In a few years, media and communication will likely look very different. Goggle, the famous computer browser says they will soon create Google TV which would allow viewers to watch TV shows and movies through the internet on television sets. This would amount to free video over the internet. Wow! Maybe TV33 could join the internet revolution. Stay tuned.

How about this? Scientists now say that time travel would support Einstein’s general relativity equations. Okaaay. MIT researchers have published an analysis of how some of the twists and turns of real-life time travel might play out. They censor paradoxical situations. If you go back in time, you can’t kill your grandfather because, well, that would jeopardize your own existence. Perhaps the most interesting thing about this MIT study is the fact that scientists are studying it. They admit that time travel is not right around the corner.

If the Huntington Beach model spreads, public service might take a hike. That’s how one of our listeners sees it. This week, the Huntington Beach City Council approved an ordinance which would recover the cost of response to accidents and other mishaps involving non-residents. Say someone crashes a car and needs extrication. They might receive a bill later for up to $2,000. Bills would go out to non-residents for accident response, power line damage, etc. Our listener said he prefers things as they are with an umbrella of public service for all. We have to agree.

Another listener commented on Judge Brian Lamb’s public meetings this week in which he caused citizens to break up into small groups instead of one large public comment time. One man said, “I don’t like the sheep effect – herding the public.” Others called the Judge’s management of the meetings “divide and conquer” and “controlling the public.” We just report what we hear.

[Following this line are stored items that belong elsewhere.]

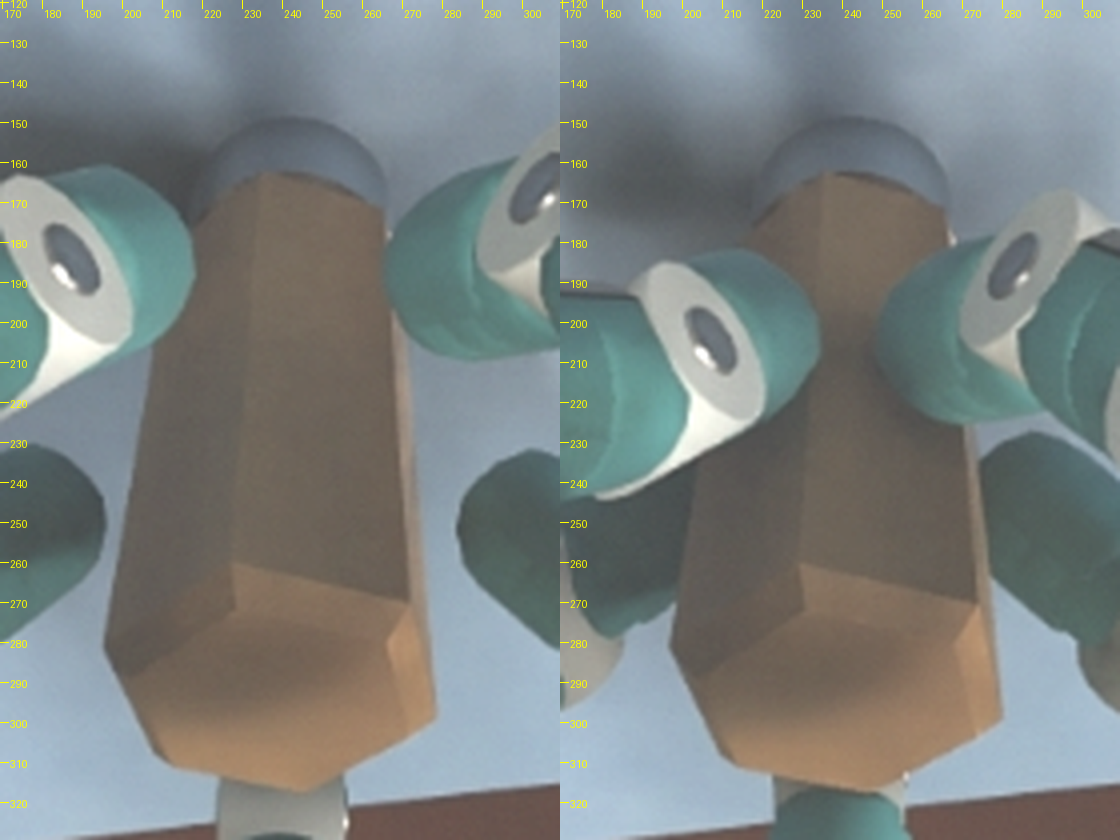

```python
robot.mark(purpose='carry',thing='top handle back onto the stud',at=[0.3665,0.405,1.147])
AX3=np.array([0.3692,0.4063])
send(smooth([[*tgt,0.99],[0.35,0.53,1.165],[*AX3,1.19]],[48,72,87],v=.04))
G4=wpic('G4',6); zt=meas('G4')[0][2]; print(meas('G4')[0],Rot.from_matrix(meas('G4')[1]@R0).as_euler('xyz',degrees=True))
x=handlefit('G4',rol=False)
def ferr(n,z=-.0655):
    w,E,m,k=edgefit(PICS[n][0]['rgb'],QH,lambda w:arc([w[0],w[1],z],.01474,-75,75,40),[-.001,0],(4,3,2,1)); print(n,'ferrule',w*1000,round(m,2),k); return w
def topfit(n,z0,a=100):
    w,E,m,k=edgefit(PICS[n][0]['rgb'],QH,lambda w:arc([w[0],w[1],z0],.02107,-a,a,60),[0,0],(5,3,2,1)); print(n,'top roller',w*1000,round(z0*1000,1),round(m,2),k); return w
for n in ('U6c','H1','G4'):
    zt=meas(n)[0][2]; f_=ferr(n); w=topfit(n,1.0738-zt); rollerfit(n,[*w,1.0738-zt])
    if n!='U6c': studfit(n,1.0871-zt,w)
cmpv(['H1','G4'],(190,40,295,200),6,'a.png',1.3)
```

Those who saw the terrible video of the off-road vehicle careen into spectators in that Mojave Desert off-road race that killed eight wondered why BLM allowed no safety precautions. Why were spectators virtually on the race course? California Senators Barbara Boxer and Dianne Feinstein have officially inquired. Usually the bureaucracy can hardly wait to restrict what people do. According to an article in the LA Times, the BLM permit granted to Mojave Desert Racing did require speeding racers to stay more than 50 feet from any social group. That didn’t happen. The senators want to know how many BLM employees monitored the race.

How many CalPERS employees took bribes from firms that wanted the fund to invest in the California retirement fund? More than few. The LA Times confirmed that CalPERS investment staff people accepted private jet trips around the world and other luxury travel from financial firms with whom they were doing business. None of this was disclosed. At least the scandal has now gone public and will, hopefully, stop.

With the news this week that many bus routes here will shut down due to a loss of state funding, one of our listeners wrote in that the top guy should step down and save the transit authority $160,000 a year. As the little people suffer from budget brutalities, many have started to focus on the top managers in government as a way to save money and continue to provide service to the public.

With that, this is Benett Kessler signing off for Bureaucrat Beat where we await your word on our lives in the Eastern Sierra and beyond.